Perhaps the most intriguing result of performing these tests is the fact that the differences in mean and median batting averages between the two leagues are not statistically significant, but the National League actually has a better mean and median batting average than the American League. Could this mean that if we removed designated hitters, players whose only job in baseball is to hit, and pitchers from the data, reanalyzing the data would tell us that position players in the National League are much better hitters than position players in the American League?

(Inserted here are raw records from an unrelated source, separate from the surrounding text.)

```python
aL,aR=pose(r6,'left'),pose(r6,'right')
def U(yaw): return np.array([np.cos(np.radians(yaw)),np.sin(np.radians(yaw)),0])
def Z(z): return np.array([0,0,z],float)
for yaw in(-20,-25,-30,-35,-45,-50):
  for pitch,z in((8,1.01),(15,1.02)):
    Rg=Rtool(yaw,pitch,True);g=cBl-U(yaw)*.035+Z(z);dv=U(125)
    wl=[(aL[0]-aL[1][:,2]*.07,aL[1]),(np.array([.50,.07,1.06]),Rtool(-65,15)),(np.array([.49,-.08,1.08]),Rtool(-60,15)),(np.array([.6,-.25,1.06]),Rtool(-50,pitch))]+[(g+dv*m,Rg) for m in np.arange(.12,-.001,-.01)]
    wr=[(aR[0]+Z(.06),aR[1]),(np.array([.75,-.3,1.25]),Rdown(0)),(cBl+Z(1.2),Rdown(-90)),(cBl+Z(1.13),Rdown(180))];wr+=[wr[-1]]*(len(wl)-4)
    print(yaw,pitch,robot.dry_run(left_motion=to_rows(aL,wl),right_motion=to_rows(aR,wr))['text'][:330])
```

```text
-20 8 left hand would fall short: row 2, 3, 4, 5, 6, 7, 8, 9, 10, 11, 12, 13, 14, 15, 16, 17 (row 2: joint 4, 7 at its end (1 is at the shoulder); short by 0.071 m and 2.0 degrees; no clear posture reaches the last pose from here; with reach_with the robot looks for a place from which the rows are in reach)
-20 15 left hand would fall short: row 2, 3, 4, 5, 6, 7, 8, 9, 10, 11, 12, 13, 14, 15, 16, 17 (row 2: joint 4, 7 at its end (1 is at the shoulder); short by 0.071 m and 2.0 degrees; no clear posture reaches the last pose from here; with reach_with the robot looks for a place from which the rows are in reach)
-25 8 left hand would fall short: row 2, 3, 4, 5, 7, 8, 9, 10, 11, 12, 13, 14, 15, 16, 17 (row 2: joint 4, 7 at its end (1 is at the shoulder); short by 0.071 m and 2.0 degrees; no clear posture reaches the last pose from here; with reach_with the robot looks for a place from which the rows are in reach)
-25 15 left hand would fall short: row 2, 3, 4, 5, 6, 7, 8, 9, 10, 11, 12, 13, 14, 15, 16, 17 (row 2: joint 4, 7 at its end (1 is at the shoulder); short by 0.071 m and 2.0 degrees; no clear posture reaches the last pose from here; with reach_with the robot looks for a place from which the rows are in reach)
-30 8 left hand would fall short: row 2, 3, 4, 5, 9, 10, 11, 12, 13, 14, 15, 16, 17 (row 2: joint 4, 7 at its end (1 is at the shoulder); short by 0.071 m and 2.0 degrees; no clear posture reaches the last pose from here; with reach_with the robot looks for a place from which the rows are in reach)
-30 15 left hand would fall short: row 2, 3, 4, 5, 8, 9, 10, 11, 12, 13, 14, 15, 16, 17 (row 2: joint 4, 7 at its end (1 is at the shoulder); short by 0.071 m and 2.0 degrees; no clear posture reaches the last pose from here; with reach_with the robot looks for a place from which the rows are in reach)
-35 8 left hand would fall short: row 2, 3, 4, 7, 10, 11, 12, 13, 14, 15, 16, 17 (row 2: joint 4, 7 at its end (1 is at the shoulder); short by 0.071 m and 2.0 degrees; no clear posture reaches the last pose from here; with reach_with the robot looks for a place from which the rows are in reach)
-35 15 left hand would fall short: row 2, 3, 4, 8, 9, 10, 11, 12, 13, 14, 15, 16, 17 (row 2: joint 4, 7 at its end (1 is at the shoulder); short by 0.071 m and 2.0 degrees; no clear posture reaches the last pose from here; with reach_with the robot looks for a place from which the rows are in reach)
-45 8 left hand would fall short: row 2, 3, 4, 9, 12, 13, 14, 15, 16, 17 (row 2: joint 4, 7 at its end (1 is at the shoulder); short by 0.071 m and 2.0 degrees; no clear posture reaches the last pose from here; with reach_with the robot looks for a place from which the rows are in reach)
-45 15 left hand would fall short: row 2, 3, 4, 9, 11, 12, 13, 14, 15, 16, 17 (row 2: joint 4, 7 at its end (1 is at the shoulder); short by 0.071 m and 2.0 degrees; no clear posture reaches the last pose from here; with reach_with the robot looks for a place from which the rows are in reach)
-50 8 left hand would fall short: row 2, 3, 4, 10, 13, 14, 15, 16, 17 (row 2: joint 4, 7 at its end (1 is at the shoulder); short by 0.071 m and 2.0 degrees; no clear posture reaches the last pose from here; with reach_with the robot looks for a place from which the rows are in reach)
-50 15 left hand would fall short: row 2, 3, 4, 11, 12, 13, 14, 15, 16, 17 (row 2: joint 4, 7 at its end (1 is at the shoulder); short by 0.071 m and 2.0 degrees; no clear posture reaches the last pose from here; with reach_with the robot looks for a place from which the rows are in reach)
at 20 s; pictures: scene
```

What about the value of someone like Giancarlo Stanton on your team rather than someone like Dee Gordon (ironically the pair were on the same team last season). Stanton led the league in home runs with 59, while Gordon led the majors in steals. In order to win games, teams obviously need to score more runs than their opponents. Looking at the relationship between runs vs homers and runs vs steals shows that home runs have a much greater value to a teams total runs than total steals do.
2017 Runs vs Home Runs
2017 Runs vs Stolen Bases
Recently, teams have been relying more and more on power to supply wins. 2017 broke the record for most total home runs in a season with 6,105. The previous record was the 2000 season, during the height of the steroid era, with 5,693 total home runs. The difference between first and second highest total home run seasons is the same between second and seventh seasons. 2017 was clearly a display of the direction the league is heading, power over speed. As a matter of fact, the slope of home runs per game since the 1980 season is nearly the exact inverse of the slope of stolen bases per game since 1980.
Home Runs per Game per Season since 1980
Stolen Bases per Game per Season since 1980
How about your 2017 World Series champions – the Houston Astros. Given the duration of the series and ability of any small mistake to sway a baseball game, the MLB playoffs can really go any way. Since the wild card was first introduced in 1994, the World Series winner has been a wild card 6 times. The best regular season record ever was tied by the 2002 Mariners at 116-46, but they exited in the first round of the playoffs (and haven’t made the playoffs since). The best team’s don’t always end up on top. 2017 was actually fairly predictable based on expected success, however. Using the SRS statistic (the number of runs per game a team is better than the average MLB team), it was clear that almost every American League team was stronger than almost every National League team.
Even with the league’s best record, the Dodgers were barely better than the Red Sox, the fourth best team according to SRS in the American League. The Dodgers’ near-collapse towards the end of the regular season can explain their weaker SRS, as well as a very easy strength of schedule. Both Cleveland and the Yankees finished the season with strong win streaks, inflating their value towards the postseason. For the case of the Astros, they probably had the best trade deadline, so while they maintained control of a weaker division, their SRS did not show just how much stronger they were offensively and defensively against teams towards the end of the season. That being said, being only .3 average runs behind the offensive powerhouse that was Cleveland is still very impressive.
At the end of the day, predicting the outcome of anything in baseball is usually never in your favor. It’s a lot more fun to look back and analyze even the most obscure stats, such as the frequency of Yuli Gurriel hair jokes his teammates make per game. On the bright side, pitchers and catchers report to Spring Training in under a month.